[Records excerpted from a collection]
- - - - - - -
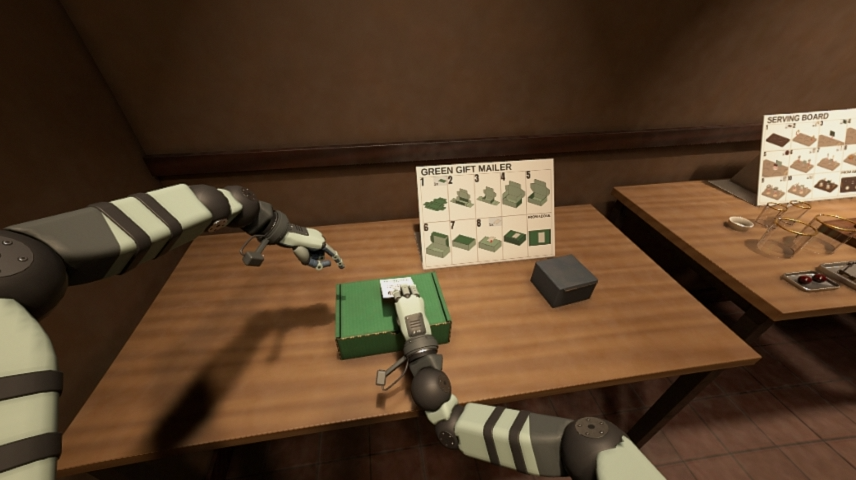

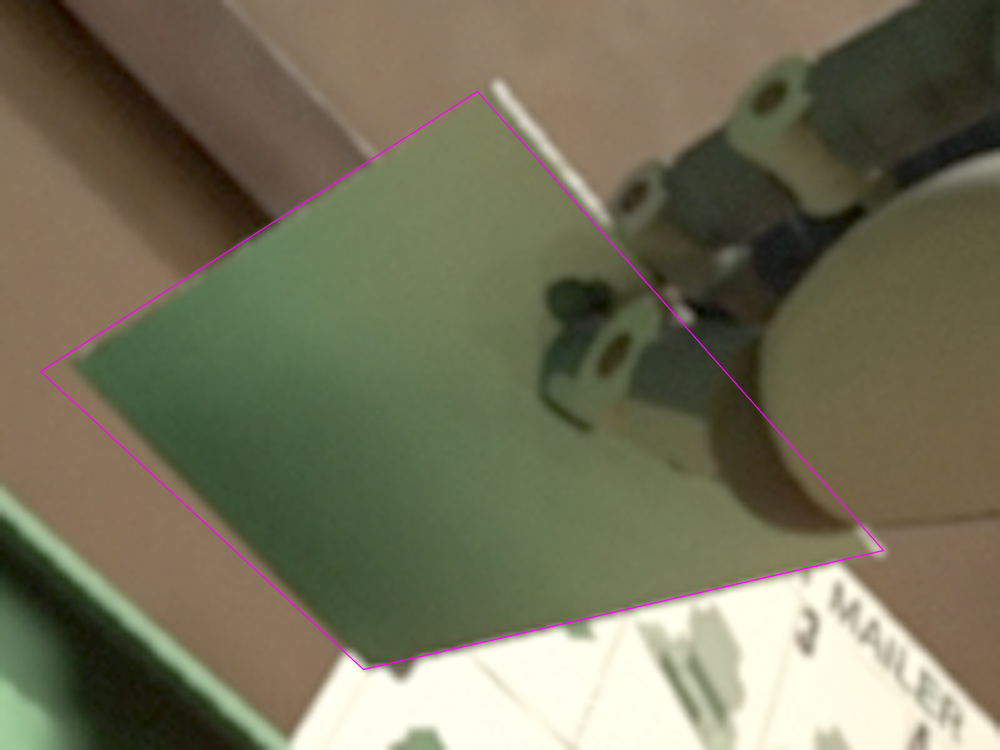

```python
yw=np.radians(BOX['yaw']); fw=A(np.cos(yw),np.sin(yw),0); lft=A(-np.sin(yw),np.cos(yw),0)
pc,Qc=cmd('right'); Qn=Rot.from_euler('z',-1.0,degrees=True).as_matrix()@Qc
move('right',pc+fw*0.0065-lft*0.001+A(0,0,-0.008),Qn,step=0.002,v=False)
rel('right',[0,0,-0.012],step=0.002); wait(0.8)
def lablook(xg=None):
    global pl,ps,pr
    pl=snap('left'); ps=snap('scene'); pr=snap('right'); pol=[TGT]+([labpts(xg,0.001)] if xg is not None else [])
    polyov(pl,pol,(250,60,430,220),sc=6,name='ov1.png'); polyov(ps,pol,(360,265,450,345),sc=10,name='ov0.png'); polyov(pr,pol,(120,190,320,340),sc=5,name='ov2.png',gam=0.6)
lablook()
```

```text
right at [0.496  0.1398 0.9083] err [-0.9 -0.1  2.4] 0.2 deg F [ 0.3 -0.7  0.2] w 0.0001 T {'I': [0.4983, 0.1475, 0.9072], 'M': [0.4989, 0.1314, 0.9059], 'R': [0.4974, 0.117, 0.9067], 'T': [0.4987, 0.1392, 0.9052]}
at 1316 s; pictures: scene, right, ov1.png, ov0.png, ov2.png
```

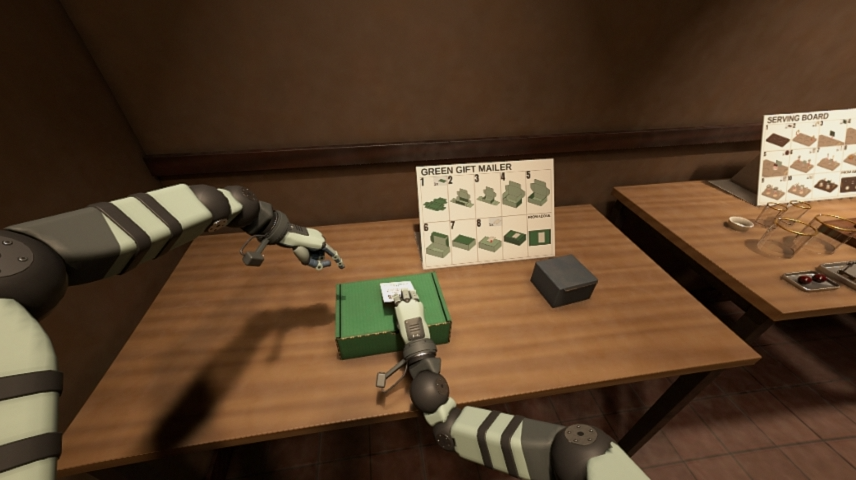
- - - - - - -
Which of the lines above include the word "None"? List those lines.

def lablook(xg=None):
    pl=snap('left'); ps=snap('scene'); pr=snap('right'); pol=[TGT]+([labpts(xg,0.001)] if xg is not None else [])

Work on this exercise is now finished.